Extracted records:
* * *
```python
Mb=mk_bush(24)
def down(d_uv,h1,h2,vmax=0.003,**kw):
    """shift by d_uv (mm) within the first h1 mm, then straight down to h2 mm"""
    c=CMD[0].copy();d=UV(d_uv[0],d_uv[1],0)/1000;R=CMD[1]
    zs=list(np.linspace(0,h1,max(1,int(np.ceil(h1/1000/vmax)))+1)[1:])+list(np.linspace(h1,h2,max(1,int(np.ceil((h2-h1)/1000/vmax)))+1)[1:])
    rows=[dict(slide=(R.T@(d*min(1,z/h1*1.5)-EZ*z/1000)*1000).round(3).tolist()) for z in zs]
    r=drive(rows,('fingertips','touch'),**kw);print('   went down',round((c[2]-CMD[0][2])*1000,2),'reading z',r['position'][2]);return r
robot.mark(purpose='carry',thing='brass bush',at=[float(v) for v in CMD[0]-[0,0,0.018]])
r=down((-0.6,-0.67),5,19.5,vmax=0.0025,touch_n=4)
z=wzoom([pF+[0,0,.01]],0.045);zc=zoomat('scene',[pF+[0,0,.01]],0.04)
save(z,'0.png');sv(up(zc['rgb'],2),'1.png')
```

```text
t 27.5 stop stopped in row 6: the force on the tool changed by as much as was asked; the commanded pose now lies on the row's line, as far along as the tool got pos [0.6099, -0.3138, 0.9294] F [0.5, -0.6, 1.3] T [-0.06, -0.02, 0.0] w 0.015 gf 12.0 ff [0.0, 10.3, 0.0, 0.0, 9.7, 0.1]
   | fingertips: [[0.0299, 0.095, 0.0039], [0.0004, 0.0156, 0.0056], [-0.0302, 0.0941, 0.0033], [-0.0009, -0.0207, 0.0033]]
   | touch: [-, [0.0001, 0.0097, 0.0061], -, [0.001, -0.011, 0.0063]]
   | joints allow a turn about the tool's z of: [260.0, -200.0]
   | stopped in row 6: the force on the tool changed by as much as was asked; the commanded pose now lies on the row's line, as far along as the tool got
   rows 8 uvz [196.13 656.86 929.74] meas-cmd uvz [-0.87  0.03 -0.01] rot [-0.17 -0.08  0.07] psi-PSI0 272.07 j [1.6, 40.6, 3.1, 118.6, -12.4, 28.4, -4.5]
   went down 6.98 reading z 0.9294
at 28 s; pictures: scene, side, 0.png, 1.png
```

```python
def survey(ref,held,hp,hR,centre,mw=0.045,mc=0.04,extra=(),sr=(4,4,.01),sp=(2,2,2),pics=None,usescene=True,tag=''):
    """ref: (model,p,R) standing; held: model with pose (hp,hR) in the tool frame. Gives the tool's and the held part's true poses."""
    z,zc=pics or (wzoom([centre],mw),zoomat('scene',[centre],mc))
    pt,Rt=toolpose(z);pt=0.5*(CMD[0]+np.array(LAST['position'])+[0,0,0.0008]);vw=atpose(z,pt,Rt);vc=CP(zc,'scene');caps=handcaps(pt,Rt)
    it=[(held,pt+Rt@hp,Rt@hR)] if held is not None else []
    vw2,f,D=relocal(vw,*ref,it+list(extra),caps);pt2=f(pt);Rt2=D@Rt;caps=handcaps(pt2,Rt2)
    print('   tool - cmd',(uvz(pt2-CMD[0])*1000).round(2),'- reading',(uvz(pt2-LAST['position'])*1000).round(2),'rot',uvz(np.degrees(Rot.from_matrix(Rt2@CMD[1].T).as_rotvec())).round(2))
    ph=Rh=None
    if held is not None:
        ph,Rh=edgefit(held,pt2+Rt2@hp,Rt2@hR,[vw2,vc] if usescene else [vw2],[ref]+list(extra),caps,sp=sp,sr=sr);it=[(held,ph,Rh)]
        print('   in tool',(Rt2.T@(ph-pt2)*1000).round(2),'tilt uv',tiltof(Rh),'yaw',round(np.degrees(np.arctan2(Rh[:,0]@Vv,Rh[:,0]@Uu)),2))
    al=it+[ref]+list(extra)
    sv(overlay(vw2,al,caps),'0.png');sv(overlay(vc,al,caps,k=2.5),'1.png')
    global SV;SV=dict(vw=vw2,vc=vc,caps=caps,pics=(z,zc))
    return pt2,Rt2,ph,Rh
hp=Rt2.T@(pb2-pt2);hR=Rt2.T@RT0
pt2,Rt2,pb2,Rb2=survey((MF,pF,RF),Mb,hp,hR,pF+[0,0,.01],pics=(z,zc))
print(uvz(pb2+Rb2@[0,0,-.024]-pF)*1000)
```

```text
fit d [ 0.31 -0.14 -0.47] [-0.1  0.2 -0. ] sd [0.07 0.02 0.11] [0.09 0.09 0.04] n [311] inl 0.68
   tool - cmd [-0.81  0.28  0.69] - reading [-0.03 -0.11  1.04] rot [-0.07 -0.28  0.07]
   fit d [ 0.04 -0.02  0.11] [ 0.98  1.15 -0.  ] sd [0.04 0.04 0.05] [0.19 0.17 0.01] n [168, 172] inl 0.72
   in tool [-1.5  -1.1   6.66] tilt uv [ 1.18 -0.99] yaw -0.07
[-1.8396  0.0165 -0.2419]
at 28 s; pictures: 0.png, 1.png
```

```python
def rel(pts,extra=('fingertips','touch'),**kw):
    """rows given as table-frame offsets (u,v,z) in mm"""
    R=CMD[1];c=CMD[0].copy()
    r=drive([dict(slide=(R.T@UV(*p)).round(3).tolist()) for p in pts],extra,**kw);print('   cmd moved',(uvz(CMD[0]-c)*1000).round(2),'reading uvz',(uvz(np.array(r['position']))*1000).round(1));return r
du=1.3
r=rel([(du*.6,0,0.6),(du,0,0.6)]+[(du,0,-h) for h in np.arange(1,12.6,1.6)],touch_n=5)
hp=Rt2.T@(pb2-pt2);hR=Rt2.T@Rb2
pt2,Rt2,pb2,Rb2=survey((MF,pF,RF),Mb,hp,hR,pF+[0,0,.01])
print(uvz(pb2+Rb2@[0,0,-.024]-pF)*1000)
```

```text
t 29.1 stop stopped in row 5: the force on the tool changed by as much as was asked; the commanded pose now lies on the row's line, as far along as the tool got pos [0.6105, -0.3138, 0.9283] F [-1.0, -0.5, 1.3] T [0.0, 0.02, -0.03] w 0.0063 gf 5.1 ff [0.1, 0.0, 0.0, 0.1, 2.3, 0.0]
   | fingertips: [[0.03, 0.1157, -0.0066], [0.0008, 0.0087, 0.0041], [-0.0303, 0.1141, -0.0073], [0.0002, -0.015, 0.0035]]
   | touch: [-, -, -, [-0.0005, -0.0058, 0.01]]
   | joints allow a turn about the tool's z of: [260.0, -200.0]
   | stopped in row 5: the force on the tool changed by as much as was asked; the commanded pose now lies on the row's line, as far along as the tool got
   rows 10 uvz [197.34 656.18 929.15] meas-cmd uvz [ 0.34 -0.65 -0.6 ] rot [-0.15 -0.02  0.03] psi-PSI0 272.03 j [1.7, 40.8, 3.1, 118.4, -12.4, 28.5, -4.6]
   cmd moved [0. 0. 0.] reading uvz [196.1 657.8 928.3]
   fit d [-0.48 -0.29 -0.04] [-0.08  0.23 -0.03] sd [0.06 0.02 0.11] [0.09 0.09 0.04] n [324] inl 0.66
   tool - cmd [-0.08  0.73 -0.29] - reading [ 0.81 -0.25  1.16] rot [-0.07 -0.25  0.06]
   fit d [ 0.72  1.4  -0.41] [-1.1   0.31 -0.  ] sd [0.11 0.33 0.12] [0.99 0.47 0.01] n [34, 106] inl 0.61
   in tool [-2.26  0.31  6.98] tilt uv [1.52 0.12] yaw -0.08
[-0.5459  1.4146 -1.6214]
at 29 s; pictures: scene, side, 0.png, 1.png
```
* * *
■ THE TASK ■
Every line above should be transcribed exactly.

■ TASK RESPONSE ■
```python
Mb=mk_bush(24)
def down(d_uv,h1,h2,vmax=0.003,**kw):
    """shift by d_uv (mm) within the first h1 mm, then straight down to h2 mm"""
    c=CMD[0].copy();d=UV(d_uv[0],d_uv[1],0)/1000;R=CMD[1]
    zs=list(np.linspace(0,h1,max(1,int(np.ceil(h1/1000/vmax)))+1)[1:])+list(np.linspace(h1,h2,max(1,int(np.ceil((h2-h1)/1000/vmax)))+1)[1:])
    rows=[dict(slide=(R.T@(d*min(1,z/h1*1.5)-EZ*z/1000)*1000).round(3).tolist()) for z in zs]
    r=drive(rows,('fingertips','touch'),**kw);print('   went down',round((c[2]-CMD[0][2])*1000,2),'reading z',r['position'][2]);return r
robot.mark(purpose='carry',thing='brass bush',at=[float(v) for v in CMD[0]-[0,0,0.018]])
r=down((-0.6,-0.67),5,19.5,vmax=0.0025,touch_n=4)
z=wzoom([pF+[0,0,.01]],0.045);zc=zoomat('scene',[pF+[0,0,.01]],0.04)
save(z,'0.png');sv(up(zc['rgb'],2),'1.png')
```

```text
t 27.5 stop stopped in row 6: the force on the tool changed by as much as was asked; the commanded pose now lies on the row's line, as far along as the tool got pos [0.6099, -0.3138, 0.9294] F [0.5, -0.6, 1.3] T [-0.06, -0.02, 0.0] w 0.015 gf 12.0 ff [0.0, 10.3, 0.0, 0.0, 9.7, 0.1]
   | fingertips: [[0.0299, 0.095, 0.0039], [0.0004, 0.0156, 0.0056], [-0.0302, 0.0941, 0.0033], [-0.0009, -0.0207, 0.0033]]
   | touch: [-, [0.0001, 0.0097, 0.0061], -, [0.001, -0.011, 0.0063]]
   | joints allow a turn about the tool's z of: [260.0, -200.0]
   | stopped in row 6: the force on the tool changed by as much as was asked; the commanded pose now lies on the row's line, as far along as the tool got
   rows 8 uvz [196.13 656.86 929.74] meas-cmd uvz [-0.87  0.03 -0.01] rot [-0.17 -0.08  0.07] psi-PSI0 272.07 j [1.6, 40.6, 3.1, 118.6, -12.4, 28.4, -4.5]
   went down 6.98 reading z 0.9294
at 28 s; pictures: scene, side, 0.png, 1.png
```

```python
def survey(ref,held,hp,hR,centre,mw=0.045,mc=0.04,extra=(),sr=(4,4,.01),sp=(2,2,2),pics=None,usescene=True,tag=''):
    """ref: (model,p,R) standing; held: model with pose (hp,hR) in the tool frame. Gives the tool's and the held part's true poses."""
    z,zc=pics or (wzoom([centre],mw),zoomat('scene',[centre],mc))
    pt,Rt=toolpose(z);pt=0.5*(CMD[0]+np.array(LAST['position'])+[0,0,0.0008]);vw=atpose(z,pt,Rt);vc=CP(zc,'scene');caps=handcaps(pt,Rt)
    it=[(held,pt+Rt@hp,Rt@hR)] if held is not None else []
    vw2,f,D=relocal(vw,*ref,it+list(extra),caps);pt2=f(pt);Rt2=D@Rt;caps=handcaps(pt2,Rt2)
    print('   tool - cmd',(uvz(pt2-CMD[0])*1000).round(2),'- reading',(uvz(pt2-LAST['position'])*1000).round(2),'rot',uvz(np.degrees(Rot.from_matrix(Rt2@CMD[1].T).as_rotvec())).round(2))
    ph=Rh=None
    if held is not None:
        ph,Rh=edgefit(held,pt2+Rt2@hp,Rt2@hR,[vw2,vc] if usescene else [vw2],[ref]+list(extra),caps,sp=sp,sr=sr);it=[(held,ph,Rh)]
        print('   in tool',(Rt2.T@(ph-pt2)*1000).round(2),'tilt uv',tiltof(Rh),'yaw',round(np.degrees(np.arctan2(Rh[:,0]@Vv,Rh[:,0]@Uu)),2))
    al=it+[ref]+list(extra)
    sv(overlay(vw2,al,caps),'0.png');sv(overlay(vc,al,caps,k=2.5),'1.png')
    global SV;SV=dict(vw=vw2,vc=vc,caps=caps,pics=(z,zc))
    return pt2,Rt2,ph,Rh
hp=Rt2.T@(pb2-pt2);hR=Rt2.T@RT0
pt2,Rt2,pb2,Rb2=survey((MF,pF,RF),Mb,hp,hR,pF+[0,0,.01],pics=(z,zc))
print(uvz(pb2+Rb2@[0,0,-.024]-pF)*1000)
```

```text
fit d [ 0.31 -0.14 -0.47] [-0.1  0.2 -0. ] sd [0.07 0.02 0.11] [0.09 0.09 0.04] n [311] inl 0.68
   tool - cmd [-0.81  0.28  0.69] - reading [-0.03 -0.11  1.04] rot [-0.07 -0.28  0.07]
   fit d [ 0.04 -0.02  0.11] [ 0.98  1.15 -0.  ] sd [0.04 0.04 0.05] [0.19 0.17 0.01] n [168, 172] inl 0.72
   in tool [-1.5  -1.1   6.66] tilt uv [ 1.18 -0.99] yaw -0.07
[-1.8396  0.0165 -0.2419]
at 28 s; pictures: 0.png, 1.png
```

```python
def rel(pts,extra=('fingertips','touch'),**kw):
    """rows given as table-frame offsets (u,v,z) in mm"""
    R=CMD[1];c=CMD[0].copy()
    r=drive([dict(slide=(R.T@UV(*p)).round(3).tolist()) for p in pts],extra,**kw);print('   cmd moved',(uvz(CMD[0]-c)*1000).round(2),'reading uvz',(uvz(np.array(r['position']))*1000).round(1));return r
du=1.3
r=rel([(du*.6,0,0.6),(du,0,0.6)]+[(du,0,-h) for h in np.arange(1,12.6,1.6)],touch_n=5)
hp=Rt2.T@(pb2-pt2);hR=Rt2.T@Rb2
pt2,Rt2,pb2,Rb2=survey((MF,pF,RF),Mb,hp,hR,pF+[0,0,.01])
print(uvz(pb2+Rb2@[0,0,-.024]-pF)*1000)
```

```text
t 29.1 stop stopped in row 5: the force on the tool changed by as much as was asked; the commanded pose now lies on the row's line, as far along as the tool got pos [0.6105, -0.3138, 0.9283] F [-1.0, -0.5, 1.3] T [0.0, 0.02, -0.03] w 0.0063 gf 5.1 ff [0.1, 0.0, 0.0, 0.1, 2.3, 0.0]
   | fingertips: [[0.03, 0.1157, -0.0066], [0.0008, 0.0087, 0.0041], [-0.0303, 0.1141, -0.0073], [0.0002, -0.015, 0.0035]]
   | touch: [-, -, -, [-0.0005, -0.0058, 0.01]]
   | joints allow a turn about the tool's z of: [260.0, -200.0]
   | stopped in row 5: the force on the tool changed by as much as was asked; the commanded pose now lies on the row's line, as far along as the tool got
   rows 10 uvz [197.34 656.18 929.15] meas-cmd uvz [ 0.34 -0.65 -0.6 ] rot [-0.15 -0.02  0.03] psi-PSI0 272.03 j [1.7, 40.8, 3.1, 118.4, -12.4, 28.5, -4.6]
   cmd moved [0. 0. 0.] reading uvz [196.1 657.8 928.3]
   fit d [-0.48 -0.29 -0.04] [-0.08  0.23 -0.03] sd [0.06 0.02 0.11] [0.09 0.09 0.04] n [324] inl 0.66
   tool - cmd [-0.08  0.73 -0.29] - reading [ 0.81 -0.25  1.16] rot [-0.07 -0.25  0.06]
   fit d [ 0.72  1.4  -0.41] [-1.1   0.31 -0.  ] sd [0.11 0.33 0.12] [0.99 0.47 0.01] n [34, 106] inl 0.61
   in tool [-2.26  0.31  6.98] tilt uv [1.52 0.12] yaw -0.08
[-0.5459  1.4146 -1.6214]
at 29 s; pictures: scene, side, 0.png, 1.png
```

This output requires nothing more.